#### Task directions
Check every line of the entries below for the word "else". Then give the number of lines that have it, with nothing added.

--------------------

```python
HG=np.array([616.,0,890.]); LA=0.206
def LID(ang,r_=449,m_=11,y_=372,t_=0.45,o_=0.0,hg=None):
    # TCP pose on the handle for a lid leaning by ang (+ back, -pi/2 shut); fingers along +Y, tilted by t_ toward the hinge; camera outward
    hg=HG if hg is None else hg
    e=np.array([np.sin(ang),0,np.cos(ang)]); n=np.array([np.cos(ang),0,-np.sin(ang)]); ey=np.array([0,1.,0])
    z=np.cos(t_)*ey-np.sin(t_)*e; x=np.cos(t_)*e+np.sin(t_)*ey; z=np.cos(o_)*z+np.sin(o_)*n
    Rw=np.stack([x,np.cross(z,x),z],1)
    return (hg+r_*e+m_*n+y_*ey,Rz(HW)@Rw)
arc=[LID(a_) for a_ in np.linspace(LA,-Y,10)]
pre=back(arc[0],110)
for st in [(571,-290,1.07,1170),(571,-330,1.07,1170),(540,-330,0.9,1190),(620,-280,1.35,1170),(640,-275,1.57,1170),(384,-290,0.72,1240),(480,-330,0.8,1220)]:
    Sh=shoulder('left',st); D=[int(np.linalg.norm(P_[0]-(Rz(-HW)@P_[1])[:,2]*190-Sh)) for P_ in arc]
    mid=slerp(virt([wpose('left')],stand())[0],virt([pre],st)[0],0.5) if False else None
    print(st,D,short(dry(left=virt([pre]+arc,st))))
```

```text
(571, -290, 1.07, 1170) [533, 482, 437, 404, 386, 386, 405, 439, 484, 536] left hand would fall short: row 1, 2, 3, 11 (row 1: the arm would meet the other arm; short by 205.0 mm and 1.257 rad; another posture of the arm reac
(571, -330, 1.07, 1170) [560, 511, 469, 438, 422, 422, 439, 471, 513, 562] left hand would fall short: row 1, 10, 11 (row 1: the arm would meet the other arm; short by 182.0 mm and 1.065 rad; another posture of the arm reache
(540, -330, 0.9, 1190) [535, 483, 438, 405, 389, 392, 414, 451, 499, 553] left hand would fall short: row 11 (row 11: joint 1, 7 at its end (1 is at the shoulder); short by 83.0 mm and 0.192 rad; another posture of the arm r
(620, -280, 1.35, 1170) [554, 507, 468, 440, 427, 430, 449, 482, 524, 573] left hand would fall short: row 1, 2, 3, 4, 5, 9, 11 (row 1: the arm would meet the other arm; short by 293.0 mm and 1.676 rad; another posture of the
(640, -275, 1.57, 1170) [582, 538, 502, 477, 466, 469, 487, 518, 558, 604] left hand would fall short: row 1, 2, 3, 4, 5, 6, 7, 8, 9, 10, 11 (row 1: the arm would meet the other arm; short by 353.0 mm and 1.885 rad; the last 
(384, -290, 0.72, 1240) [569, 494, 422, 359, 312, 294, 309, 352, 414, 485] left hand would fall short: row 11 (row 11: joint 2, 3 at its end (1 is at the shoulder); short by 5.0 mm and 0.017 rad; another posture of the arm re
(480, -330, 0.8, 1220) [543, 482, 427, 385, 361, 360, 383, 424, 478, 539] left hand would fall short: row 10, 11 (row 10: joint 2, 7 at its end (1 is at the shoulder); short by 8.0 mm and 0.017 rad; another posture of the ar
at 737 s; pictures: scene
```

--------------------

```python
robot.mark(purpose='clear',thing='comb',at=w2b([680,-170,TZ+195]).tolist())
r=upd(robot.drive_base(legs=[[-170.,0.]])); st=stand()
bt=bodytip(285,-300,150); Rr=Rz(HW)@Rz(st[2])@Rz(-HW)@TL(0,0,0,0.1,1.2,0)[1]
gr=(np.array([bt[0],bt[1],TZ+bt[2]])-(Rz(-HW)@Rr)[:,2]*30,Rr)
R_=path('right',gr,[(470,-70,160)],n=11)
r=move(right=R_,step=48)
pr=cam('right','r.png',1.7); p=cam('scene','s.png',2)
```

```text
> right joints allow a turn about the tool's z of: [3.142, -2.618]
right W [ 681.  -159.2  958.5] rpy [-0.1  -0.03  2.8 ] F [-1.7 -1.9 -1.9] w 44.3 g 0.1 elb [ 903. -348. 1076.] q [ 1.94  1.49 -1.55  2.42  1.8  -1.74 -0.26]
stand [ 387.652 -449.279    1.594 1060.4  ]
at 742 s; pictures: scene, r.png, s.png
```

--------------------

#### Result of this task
2